Thus far, I have reviewed the first six chapters of Rule of Law by Tom Bingham and have identified a host of problems–logical fallacies, omissions, and blind spots–with Judge Bingham’s work. The next chapter, Chapter 7, which is devoted to “human rights” and which forms the longest part of Bingham’s book, will be no exception. Judge Bingham begins this chapter by stating that “the law must afford adequate protection of fundamental human rights”, while the rest of this chapter then surveys a series of such rights, but there are three fatal flaws with Bingham’s analysis.

The first is “the level of generality” problem, a complication that often bedevils legal reasoning (see here, for example). No one is opposed to “fundamental human rights”, but what counts as a human right and how should such rights be defined? By way of example, do fundamental human rights include a right to housing, or a right to health care, or a right to a universal basic income? And if so, who will be required to pay for the provision of these rights, and how much income or what level of housing or health care must be provided to all?
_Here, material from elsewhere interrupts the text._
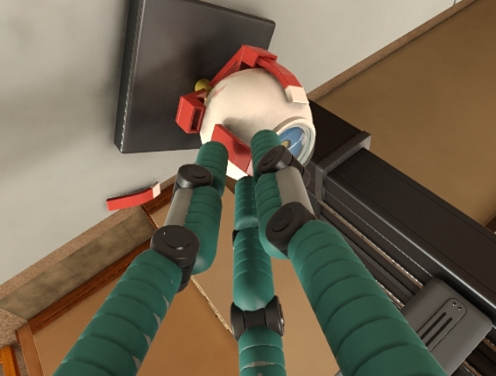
The next problem, however, is even more fundamental (pun intended!). Even if we could agree on what rights counts as “fundamental human rights”, what happens when these rights come into conflict with each other. Consider, for example, the right to life and the right to liberty, two of the fundamental rights on Bingham’s laundry list of human rights. What happens when the right to liberty conflicts with the right to life? Doesn’t a woman’s right to choose an abortion violate the right to life of unborn children? Or vice versa, doesn’t an unborn child’s right to life interfere with abortion rights? Either way, which right should prevail?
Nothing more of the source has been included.